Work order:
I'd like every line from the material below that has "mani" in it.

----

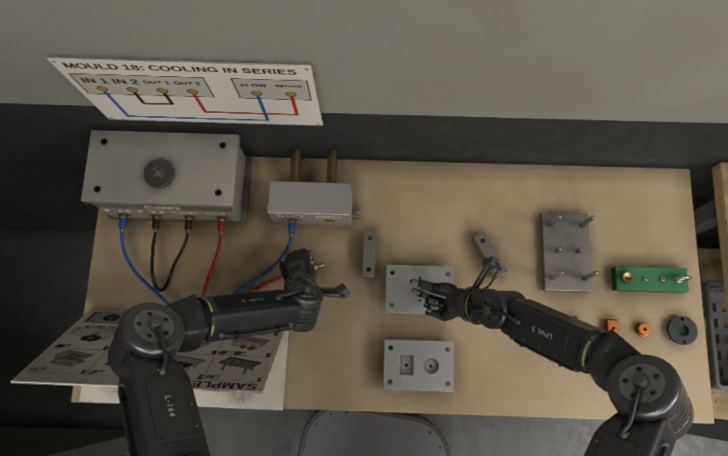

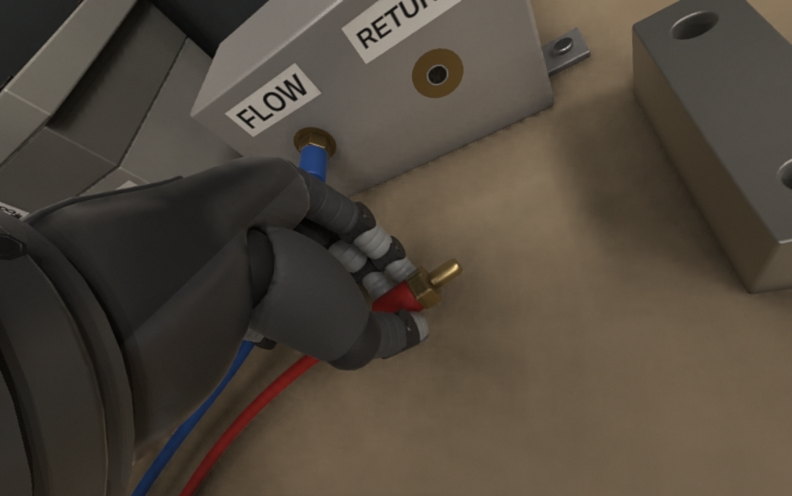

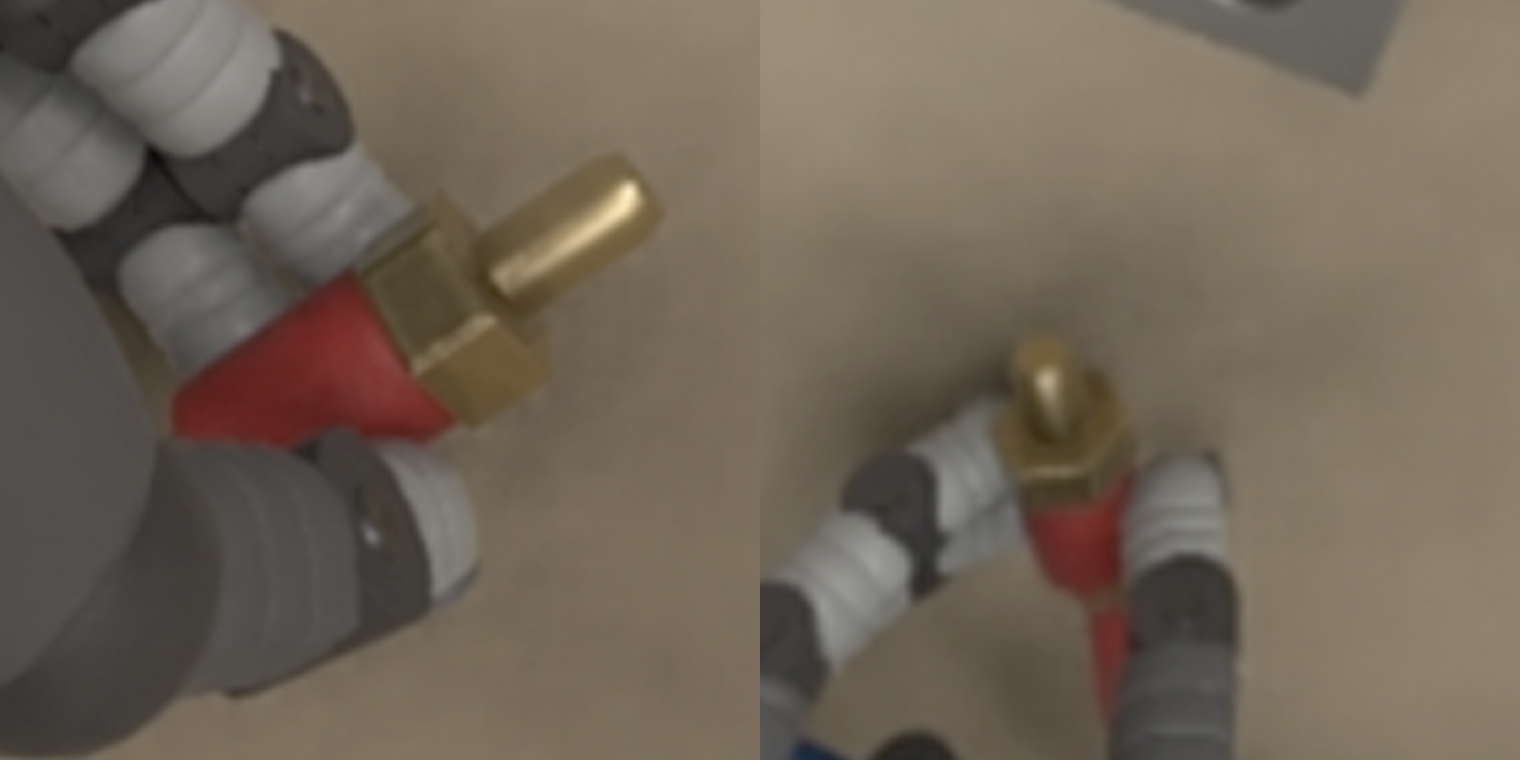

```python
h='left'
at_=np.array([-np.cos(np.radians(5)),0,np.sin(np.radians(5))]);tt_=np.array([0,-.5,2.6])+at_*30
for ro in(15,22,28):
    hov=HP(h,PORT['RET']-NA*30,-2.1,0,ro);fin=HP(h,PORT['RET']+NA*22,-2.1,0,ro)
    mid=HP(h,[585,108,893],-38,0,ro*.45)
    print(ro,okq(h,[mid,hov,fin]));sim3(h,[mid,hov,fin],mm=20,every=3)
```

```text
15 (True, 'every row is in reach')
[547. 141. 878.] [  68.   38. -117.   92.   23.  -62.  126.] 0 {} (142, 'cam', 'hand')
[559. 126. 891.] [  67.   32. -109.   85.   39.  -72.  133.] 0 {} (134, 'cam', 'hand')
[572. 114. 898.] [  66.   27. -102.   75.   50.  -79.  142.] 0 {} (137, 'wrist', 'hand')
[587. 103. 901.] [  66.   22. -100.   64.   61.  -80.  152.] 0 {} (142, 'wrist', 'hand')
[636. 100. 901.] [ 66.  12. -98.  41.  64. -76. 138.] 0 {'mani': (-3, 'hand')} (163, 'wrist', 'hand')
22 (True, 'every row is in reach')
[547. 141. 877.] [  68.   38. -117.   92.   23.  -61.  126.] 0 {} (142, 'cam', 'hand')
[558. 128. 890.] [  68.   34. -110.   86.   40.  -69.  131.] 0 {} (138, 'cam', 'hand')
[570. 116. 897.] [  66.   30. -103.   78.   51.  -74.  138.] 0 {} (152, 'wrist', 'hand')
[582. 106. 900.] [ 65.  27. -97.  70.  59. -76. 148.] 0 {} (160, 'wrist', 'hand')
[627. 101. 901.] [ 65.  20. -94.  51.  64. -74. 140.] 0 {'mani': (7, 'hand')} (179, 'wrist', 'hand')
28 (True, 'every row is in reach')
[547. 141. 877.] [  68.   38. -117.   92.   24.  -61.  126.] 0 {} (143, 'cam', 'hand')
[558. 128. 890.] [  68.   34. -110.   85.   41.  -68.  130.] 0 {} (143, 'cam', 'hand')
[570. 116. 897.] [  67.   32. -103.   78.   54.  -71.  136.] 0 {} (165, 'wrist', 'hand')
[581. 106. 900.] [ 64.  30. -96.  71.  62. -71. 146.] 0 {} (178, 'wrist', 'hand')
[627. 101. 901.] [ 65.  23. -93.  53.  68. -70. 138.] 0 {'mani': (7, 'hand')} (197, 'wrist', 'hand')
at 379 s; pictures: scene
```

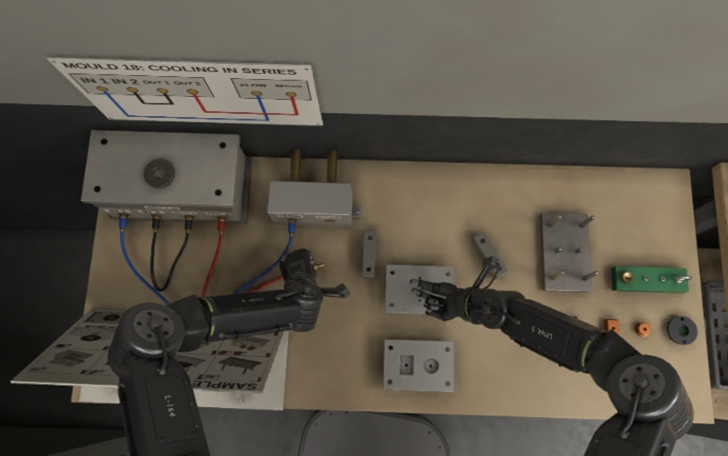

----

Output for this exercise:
[636. 100. 901.] [ 66.  12. -98.  41.  64. -76. 138.] 0 {'mani': (-3, 'hand')} (163, 'wrist', 'hand')
[627. 101. 901.] [ 65.  20. -94.  51.  64. -74. 140.] 0 {'mani': (7, 'hand')} (179, 'wrist', 'hand')
[627. 101. 901.] [ 65.  23. -93.  53.  68. -70. 138.] 0 {'mani': (7, 'hand')} (197, 'wrist', 'hand')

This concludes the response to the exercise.